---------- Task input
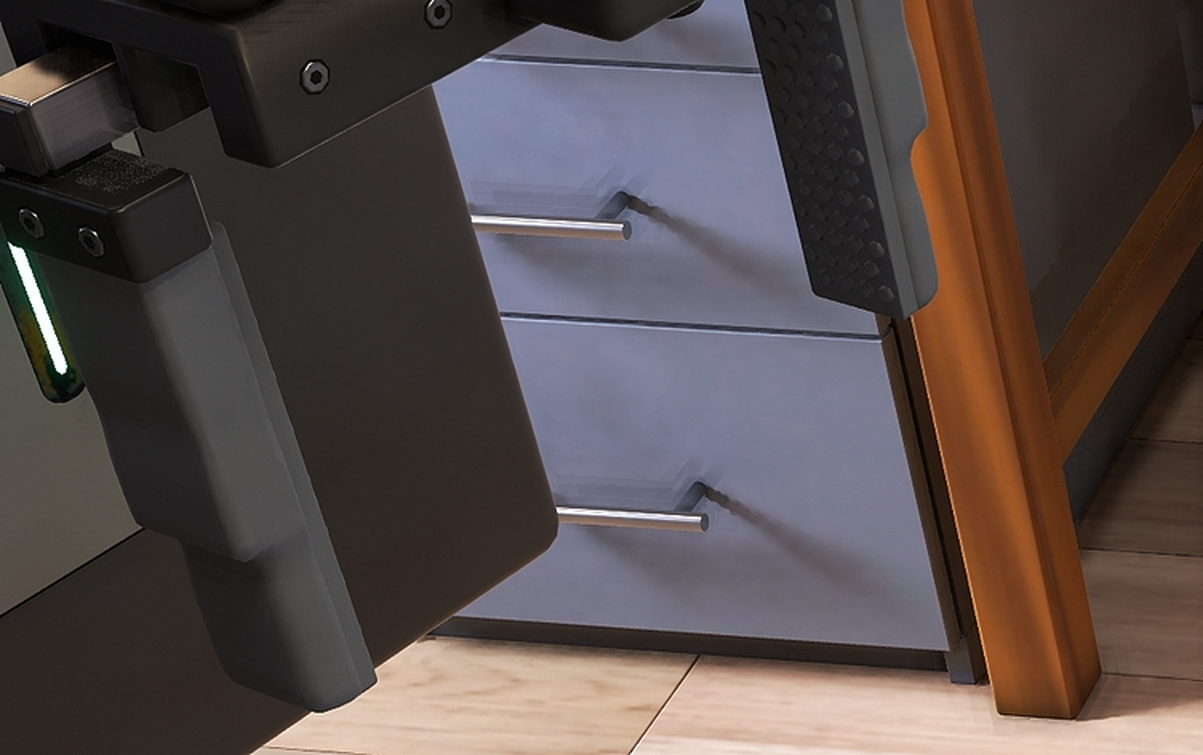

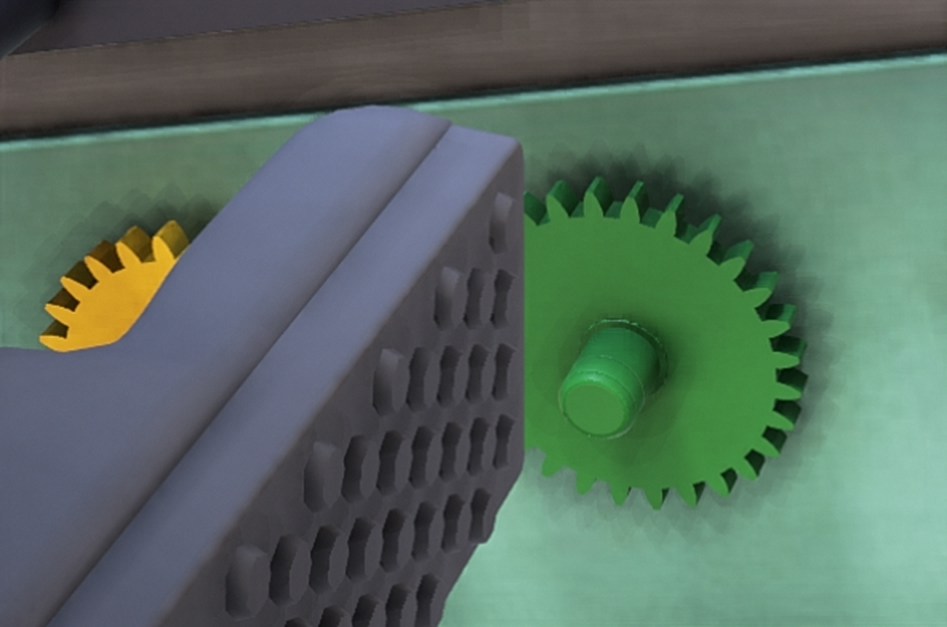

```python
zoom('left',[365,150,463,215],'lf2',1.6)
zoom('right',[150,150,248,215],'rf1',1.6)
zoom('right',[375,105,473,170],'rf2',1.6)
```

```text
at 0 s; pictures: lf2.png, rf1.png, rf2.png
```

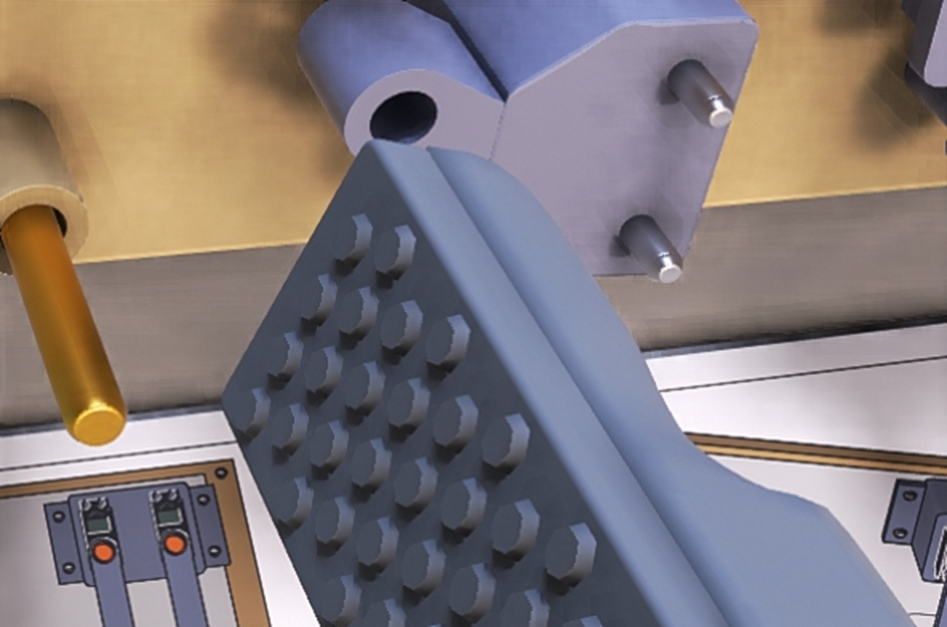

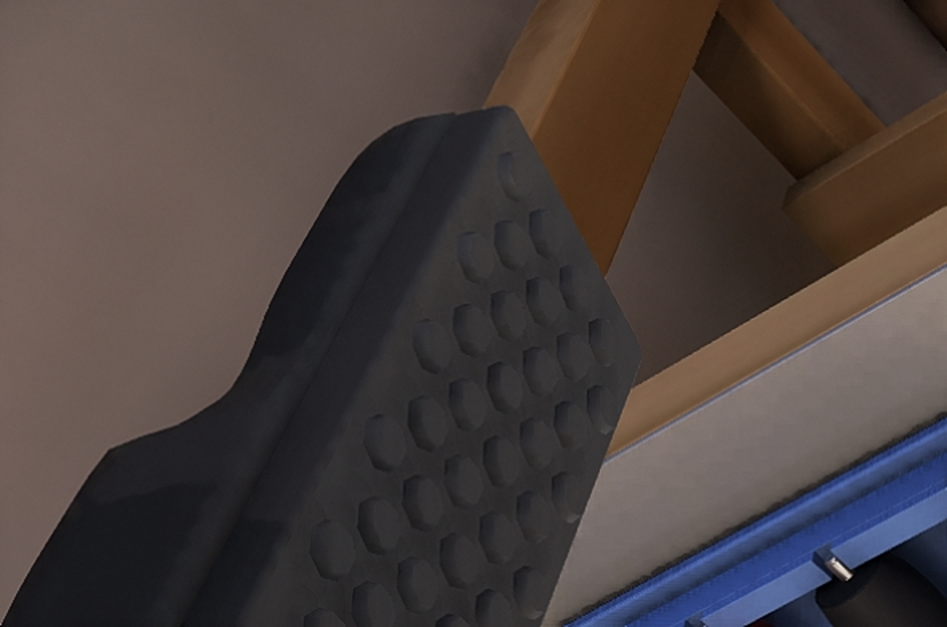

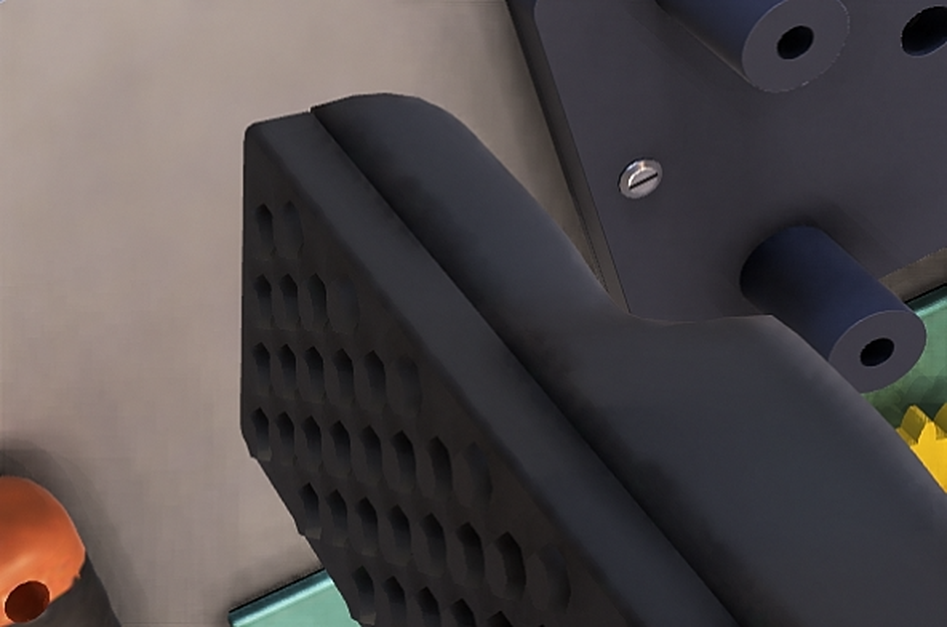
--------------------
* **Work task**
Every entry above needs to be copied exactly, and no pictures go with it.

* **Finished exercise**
```python
zoom('left',[365,150,463,215],'lf2',1.6)
zoom('right',[150,150,248,215],'rf1',1.6)
zoom('right',[375,105,473,170],'rf2',1.6)
```

```text
at 0 s; pictures: lf2.png, rf1.png, rf2.png
```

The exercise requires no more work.